Why a 200-day moving average helps

Here’s the problem with a price-over-time chart: two people looking at it can see entirely different things.

What’s so complicated? If it’s going up, what could be the problem? Well, maybe:

  • It’s moving up, but not nearly as much as the market

  • It’s losing pace in its momentum

  • It’s indicating a potential future drop

All things you’d want to know. What we need is some kind of benchmark.

Enter the 200-day simple moving average (200-day SMA).

This is a trend line taken directly from the asset itself (rather than some external benchmark like the S&P500, for example). At each point along the line, it shows the average closing price in a rolling window of the previous 200 days. The result is a nice smooth trend.

Institutions—hedge funds, market makers etc.—use this line every day. You know an asset is healthy when its daily price sits comfortably above that trend line.

Analysis of the S&P500 and its 200-day simple moving average.

Analysis of the S&P500 and its 200-day simple moving average.

How to analyze the 200-day moving average

The trend gives us a much more nuanced read of an asset’s health, beyond just its fair market value.

At a glance, the moving average can tell us:

  • the direction of the current trend,

  • the momentum or rate of drop or rise of that trend

and because of its roll as a fair value indicator, it can also form support under the price of an asset or resistance above the price movement we see on a chart.

Heavily-watched moving averages like the 200-day SMA become something of a “line in the sand” and are viewed by traders and investors as important support or resistance levels.

That makes the long-term moving average a very versatile tool – a veritable Swiss Army knife in our technical indicator toolbox.

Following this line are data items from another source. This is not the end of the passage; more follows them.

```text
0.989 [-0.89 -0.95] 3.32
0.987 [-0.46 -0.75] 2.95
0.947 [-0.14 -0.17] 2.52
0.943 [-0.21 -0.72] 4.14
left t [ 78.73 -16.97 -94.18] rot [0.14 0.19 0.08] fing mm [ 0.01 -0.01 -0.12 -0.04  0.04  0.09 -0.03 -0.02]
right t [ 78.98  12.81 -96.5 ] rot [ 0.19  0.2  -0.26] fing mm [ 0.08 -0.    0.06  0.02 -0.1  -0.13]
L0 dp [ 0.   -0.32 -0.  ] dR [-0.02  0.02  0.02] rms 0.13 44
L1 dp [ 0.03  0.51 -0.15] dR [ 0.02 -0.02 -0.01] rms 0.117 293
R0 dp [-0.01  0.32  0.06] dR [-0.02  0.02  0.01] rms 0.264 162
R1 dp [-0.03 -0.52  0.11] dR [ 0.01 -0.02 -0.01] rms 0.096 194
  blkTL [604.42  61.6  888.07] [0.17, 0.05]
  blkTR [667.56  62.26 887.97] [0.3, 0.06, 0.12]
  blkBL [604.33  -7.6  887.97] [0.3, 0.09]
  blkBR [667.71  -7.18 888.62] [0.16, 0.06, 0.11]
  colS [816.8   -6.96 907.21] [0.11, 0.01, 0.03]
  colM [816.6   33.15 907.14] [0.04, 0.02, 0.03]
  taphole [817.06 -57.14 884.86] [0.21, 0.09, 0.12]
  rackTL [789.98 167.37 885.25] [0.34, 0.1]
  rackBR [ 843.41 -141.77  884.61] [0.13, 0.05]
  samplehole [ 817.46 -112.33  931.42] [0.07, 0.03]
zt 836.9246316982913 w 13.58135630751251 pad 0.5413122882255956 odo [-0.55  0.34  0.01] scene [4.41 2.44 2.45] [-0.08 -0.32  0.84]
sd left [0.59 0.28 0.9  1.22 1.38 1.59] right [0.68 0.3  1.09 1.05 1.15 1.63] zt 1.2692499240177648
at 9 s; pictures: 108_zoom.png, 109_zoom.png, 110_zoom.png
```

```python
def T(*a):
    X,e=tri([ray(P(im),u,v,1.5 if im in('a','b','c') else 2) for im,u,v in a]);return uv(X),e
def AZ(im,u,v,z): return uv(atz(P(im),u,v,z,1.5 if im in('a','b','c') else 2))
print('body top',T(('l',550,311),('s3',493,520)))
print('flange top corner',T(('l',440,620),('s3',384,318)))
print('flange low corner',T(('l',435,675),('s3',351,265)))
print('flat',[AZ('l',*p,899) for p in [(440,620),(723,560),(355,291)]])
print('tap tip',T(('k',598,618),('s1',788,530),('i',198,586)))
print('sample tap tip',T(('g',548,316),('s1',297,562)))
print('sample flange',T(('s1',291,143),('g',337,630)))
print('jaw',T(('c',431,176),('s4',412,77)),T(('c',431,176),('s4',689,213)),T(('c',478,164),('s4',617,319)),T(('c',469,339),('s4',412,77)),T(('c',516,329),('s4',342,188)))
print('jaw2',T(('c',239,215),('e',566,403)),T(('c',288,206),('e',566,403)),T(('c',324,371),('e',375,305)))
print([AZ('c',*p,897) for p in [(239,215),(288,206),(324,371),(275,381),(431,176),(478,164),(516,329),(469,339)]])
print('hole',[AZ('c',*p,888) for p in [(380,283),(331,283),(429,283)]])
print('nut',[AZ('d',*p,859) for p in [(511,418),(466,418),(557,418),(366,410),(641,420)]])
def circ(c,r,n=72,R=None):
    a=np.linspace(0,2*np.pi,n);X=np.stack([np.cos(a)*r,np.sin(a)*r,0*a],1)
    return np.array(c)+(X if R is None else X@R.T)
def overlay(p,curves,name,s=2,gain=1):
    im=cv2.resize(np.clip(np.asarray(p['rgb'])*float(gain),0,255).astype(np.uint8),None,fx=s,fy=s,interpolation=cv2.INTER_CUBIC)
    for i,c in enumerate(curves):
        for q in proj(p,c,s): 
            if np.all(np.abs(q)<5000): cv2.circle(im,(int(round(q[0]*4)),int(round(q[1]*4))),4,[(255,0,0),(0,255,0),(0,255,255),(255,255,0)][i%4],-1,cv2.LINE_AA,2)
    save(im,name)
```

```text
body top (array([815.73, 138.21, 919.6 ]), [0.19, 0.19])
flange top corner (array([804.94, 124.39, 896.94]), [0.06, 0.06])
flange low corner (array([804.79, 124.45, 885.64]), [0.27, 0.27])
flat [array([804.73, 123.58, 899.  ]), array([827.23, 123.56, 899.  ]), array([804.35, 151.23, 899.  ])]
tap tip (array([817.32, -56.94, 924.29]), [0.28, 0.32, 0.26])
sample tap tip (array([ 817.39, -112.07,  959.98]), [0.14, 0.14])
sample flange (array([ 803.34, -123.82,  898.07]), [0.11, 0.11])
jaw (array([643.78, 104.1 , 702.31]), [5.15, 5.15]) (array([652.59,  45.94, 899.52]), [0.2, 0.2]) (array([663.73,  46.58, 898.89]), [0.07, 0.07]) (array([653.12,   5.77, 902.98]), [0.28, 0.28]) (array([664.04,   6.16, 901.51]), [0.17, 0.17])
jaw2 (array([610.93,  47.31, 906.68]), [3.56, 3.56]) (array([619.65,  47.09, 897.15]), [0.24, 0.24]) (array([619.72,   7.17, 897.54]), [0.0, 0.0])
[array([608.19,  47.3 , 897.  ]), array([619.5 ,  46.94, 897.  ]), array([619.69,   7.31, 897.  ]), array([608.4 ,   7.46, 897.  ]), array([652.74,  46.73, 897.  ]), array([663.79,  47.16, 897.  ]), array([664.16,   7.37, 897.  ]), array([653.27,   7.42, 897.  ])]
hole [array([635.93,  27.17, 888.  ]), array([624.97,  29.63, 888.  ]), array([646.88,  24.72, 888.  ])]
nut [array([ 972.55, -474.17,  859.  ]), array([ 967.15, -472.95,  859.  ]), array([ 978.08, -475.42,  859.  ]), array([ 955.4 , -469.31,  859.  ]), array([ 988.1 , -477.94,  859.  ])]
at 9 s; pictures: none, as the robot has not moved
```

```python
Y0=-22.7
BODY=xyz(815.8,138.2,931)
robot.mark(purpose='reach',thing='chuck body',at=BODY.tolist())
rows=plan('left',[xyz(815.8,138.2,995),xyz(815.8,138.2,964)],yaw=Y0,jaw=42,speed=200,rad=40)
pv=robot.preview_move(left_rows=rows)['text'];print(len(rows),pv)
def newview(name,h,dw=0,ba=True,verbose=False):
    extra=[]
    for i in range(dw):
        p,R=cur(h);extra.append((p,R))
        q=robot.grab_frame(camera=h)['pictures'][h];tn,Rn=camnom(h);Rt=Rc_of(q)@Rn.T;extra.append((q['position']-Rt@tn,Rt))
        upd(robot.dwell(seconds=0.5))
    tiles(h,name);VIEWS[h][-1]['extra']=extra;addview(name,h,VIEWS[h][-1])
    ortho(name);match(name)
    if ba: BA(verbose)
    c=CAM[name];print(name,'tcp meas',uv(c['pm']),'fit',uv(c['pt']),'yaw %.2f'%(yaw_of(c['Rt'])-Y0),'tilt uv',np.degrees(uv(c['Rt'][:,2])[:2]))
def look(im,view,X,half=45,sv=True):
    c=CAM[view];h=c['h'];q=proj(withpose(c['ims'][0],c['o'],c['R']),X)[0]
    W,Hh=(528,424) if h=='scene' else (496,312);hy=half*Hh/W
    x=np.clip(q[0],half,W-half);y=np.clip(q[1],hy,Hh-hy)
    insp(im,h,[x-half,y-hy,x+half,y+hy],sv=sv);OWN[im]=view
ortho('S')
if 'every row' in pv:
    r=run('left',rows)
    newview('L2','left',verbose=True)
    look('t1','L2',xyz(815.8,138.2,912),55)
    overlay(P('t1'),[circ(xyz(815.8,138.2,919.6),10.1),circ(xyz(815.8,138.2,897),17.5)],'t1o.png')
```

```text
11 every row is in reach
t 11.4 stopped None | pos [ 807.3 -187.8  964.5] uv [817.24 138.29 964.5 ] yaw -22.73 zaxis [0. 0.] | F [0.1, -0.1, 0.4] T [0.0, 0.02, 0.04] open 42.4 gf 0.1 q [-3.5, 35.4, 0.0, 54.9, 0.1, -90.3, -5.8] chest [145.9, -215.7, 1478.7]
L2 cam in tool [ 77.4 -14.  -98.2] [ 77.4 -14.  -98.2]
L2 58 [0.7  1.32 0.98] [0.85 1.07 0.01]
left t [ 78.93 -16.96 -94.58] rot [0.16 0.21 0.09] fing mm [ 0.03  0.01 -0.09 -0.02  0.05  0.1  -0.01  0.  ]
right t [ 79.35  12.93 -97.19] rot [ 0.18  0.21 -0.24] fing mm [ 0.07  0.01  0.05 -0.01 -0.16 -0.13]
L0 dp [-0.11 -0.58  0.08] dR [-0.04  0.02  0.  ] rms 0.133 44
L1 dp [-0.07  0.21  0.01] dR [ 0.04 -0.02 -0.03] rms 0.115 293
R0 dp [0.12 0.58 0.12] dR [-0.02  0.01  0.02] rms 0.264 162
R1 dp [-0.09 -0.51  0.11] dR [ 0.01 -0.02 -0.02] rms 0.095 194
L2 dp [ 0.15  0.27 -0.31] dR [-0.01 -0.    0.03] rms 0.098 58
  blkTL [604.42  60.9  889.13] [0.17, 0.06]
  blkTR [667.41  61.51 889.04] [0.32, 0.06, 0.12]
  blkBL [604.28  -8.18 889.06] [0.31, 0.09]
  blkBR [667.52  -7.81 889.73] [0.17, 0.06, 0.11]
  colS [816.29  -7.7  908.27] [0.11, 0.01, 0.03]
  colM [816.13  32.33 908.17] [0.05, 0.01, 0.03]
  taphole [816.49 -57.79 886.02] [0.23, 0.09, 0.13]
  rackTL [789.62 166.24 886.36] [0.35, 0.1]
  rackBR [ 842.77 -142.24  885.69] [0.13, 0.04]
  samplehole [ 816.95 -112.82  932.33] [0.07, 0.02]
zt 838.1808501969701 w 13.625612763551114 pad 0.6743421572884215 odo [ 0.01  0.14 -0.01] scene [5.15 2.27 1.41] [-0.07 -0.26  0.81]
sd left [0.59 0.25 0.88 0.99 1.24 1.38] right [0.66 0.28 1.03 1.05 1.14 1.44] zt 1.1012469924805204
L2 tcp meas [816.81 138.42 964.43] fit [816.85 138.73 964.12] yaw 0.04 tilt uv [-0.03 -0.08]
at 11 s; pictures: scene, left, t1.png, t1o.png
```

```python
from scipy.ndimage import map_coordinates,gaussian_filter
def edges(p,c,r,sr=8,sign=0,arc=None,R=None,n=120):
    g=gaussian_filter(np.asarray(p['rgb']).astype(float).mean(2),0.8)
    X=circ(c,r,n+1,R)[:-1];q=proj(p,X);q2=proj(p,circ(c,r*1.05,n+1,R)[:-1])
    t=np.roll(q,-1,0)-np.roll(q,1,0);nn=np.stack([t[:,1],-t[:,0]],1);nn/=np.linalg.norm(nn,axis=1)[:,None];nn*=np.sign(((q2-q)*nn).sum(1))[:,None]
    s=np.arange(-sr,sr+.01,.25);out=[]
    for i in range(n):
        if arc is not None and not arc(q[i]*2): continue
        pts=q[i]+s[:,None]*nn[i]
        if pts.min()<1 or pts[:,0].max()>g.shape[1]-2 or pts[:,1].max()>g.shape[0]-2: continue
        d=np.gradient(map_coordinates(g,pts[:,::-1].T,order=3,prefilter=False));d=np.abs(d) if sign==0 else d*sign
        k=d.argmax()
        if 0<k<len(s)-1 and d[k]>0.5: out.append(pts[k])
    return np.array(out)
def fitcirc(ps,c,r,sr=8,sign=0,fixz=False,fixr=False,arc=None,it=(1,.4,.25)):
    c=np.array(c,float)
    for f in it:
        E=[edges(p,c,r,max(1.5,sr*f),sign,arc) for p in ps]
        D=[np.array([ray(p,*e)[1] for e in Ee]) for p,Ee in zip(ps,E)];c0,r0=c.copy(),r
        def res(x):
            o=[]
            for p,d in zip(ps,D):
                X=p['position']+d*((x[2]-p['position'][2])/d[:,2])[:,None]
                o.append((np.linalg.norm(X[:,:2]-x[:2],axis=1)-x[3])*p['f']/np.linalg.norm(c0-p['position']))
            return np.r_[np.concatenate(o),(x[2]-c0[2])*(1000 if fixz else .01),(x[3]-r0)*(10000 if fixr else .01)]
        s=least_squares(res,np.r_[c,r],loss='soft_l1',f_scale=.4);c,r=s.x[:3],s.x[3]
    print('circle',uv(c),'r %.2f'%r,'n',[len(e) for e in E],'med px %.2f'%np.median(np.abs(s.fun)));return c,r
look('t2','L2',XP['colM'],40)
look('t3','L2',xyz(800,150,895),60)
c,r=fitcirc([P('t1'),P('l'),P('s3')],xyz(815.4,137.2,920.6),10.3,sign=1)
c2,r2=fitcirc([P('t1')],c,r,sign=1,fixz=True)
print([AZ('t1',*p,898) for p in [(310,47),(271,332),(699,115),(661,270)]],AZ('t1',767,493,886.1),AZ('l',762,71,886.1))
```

The 200-day moving average as a risk indicator

As I write this, we’re just coming off an impressive 15% pop in the S&P 500 off the October lows. If you’ve been keeping some powder dry, and see a gain like that, it’s tempting to jump right back in.

But the 200-day SMA gave us warning that many eyeballs are looking at the overhead resistance (ready sellers) still hanging above this market:

Current daily prices of the S&P500 are not consistently breaking the 200-day Simple Moving Average.

Current daily prices of the S&P500 are not consistently breaking the 200-day Simple Moving Average.

That is to say: even with a 15% climb, we’re not in the clear yet until we start to see spikes moving well above that 200-day SMA.

An easy action item for this chart: use smaller position size on an asset when a well-watched indicator like the down-sloping 200-day SMA is providing consistent overhead resistance.

Great Investing and God bless you,

D. R.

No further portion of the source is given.